Dico: Montale ha torto, io lo so
perché temo custodisca la ragione
della storia con sé, della memoria
di ogni verso evocato che forgiò
la terra sotto questi tremanti passi
temendo i cocci nel limo nascosti,
come una chiglia su baffi bruttati
che crepitante sulla schiuma di ossa
si cala come corpo nella fossa.
E nella terra nera, lungo la terra morta
dagli infiniti occhi, nel rifiuto degli specchi.
Posano franti spicchi in pace nell’Ade brullo.
In pace, non in-quiete. Carezze di asfodeli
per gli occhi, per gli spicchi, non per questa chiglia.
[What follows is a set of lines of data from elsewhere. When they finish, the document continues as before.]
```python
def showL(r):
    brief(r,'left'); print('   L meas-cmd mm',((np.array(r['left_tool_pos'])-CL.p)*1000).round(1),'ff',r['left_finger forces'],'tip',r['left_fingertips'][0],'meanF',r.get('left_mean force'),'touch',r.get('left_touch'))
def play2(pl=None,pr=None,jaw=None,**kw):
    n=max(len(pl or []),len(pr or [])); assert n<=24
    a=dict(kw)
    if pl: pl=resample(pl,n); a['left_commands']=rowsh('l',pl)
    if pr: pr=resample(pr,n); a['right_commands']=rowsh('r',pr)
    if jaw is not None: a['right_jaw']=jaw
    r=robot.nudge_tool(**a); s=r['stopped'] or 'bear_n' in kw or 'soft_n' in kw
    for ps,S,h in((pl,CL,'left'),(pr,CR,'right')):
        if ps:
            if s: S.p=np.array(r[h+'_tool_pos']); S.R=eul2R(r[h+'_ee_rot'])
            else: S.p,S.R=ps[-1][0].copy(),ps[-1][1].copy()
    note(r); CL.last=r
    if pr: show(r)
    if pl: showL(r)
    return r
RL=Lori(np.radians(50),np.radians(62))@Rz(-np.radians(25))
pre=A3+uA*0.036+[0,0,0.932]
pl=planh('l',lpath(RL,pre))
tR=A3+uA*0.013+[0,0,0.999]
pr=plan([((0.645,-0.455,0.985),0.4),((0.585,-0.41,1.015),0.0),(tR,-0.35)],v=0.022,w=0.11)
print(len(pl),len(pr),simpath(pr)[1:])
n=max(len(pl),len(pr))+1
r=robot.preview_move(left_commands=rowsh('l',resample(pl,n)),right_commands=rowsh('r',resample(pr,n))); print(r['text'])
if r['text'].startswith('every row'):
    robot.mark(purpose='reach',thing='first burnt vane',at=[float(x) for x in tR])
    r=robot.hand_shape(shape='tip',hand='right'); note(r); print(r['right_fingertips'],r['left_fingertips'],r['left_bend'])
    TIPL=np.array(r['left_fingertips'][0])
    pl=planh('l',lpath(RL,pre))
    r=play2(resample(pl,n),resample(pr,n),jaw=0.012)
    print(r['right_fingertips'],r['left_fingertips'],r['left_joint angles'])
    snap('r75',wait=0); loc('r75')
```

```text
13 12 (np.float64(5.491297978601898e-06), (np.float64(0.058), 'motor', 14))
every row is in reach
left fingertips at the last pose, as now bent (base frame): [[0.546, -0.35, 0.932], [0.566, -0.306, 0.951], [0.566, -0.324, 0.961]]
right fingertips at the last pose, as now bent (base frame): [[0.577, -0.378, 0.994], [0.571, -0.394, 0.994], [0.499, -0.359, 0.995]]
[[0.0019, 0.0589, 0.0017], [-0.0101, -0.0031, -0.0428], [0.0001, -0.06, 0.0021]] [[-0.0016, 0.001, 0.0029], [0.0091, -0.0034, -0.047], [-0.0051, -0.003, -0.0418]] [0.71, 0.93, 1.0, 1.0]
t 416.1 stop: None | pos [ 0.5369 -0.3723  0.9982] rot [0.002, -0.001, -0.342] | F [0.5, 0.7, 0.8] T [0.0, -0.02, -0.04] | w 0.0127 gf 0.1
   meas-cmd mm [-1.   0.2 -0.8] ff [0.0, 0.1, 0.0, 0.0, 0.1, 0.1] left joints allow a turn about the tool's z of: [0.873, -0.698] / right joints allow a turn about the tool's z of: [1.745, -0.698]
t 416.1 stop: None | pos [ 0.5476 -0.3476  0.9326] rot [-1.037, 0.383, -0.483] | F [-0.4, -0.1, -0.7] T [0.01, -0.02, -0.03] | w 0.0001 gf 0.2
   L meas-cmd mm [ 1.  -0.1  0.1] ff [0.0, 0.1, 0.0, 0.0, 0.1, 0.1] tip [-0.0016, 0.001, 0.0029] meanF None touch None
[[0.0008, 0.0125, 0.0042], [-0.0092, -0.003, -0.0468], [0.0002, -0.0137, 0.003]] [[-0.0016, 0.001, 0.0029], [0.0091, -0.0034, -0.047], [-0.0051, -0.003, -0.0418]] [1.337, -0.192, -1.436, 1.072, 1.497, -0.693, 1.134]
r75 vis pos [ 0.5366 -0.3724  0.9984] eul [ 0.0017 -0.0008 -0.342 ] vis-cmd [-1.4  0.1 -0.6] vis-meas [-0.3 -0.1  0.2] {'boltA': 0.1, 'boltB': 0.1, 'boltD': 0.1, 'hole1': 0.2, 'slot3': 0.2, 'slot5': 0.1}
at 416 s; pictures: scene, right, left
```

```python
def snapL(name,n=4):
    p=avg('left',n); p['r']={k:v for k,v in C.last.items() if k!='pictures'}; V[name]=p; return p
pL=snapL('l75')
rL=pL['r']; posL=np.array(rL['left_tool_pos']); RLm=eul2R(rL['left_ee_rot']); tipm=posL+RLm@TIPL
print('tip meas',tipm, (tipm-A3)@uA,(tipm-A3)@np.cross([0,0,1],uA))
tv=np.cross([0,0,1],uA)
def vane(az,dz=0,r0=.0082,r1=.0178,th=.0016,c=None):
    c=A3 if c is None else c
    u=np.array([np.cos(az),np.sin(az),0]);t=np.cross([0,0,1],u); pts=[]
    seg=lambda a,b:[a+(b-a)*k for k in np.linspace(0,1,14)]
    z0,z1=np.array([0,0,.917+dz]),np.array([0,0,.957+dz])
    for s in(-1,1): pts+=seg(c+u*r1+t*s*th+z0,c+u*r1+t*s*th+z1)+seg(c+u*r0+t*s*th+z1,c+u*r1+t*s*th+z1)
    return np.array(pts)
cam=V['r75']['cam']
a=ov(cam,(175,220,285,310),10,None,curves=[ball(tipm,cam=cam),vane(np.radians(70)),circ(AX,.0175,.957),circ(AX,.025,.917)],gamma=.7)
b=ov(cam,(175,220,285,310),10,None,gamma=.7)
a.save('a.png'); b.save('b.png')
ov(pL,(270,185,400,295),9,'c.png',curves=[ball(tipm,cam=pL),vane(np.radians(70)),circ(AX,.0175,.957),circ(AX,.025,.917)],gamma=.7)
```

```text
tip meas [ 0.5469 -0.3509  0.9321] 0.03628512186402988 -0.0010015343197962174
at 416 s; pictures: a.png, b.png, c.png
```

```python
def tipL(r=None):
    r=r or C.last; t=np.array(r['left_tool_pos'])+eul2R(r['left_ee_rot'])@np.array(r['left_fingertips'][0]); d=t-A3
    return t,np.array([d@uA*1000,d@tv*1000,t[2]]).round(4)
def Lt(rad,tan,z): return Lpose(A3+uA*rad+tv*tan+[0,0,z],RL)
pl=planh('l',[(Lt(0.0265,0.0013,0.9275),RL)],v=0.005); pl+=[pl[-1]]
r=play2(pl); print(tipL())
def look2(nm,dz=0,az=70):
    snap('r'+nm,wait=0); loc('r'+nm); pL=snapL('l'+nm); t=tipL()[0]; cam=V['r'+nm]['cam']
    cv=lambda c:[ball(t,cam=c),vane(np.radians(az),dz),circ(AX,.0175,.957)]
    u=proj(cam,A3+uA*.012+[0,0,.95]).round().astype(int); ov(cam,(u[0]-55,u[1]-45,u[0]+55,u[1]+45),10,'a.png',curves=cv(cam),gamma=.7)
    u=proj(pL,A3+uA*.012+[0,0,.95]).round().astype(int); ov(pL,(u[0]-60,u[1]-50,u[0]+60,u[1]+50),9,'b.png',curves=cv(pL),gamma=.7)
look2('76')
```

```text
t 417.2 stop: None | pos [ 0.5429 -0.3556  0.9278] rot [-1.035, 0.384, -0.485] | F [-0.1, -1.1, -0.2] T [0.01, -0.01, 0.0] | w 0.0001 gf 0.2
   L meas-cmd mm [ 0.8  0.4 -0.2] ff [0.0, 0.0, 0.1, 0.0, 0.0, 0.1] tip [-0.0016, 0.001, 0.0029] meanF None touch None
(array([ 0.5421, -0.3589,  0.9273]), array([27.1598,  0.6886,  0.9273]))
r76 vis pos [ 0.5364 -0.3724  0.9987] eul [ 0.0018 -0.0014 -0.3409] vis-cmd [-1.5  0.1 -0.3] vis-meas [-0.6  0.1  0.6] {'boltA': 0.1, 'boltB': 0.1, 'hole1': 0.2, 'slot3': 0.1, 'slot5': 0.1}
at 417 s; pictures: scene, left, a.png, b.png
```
Dico: Montale ha torto io l’ho visto,
non guardia sugli scogli, ma come ombra in-terrena
veste il viandante per l’ultima arena.
Ancora narra di Gadda e di Svevo,
che sono sempre lì
e distanti come il mondo
sulle pagine sorgenti,
come fruscii di serpi.
Come rovinano i frutti dell’Ade,
fra i rami rigogliosi di notturni!
E come sgrana, rado ogni suo passo
la terra cruda!
Dico: Montale ha torto lo vorrei,
ma nei passi dei versi mi rifletto
e distante dai cieli rimarrei.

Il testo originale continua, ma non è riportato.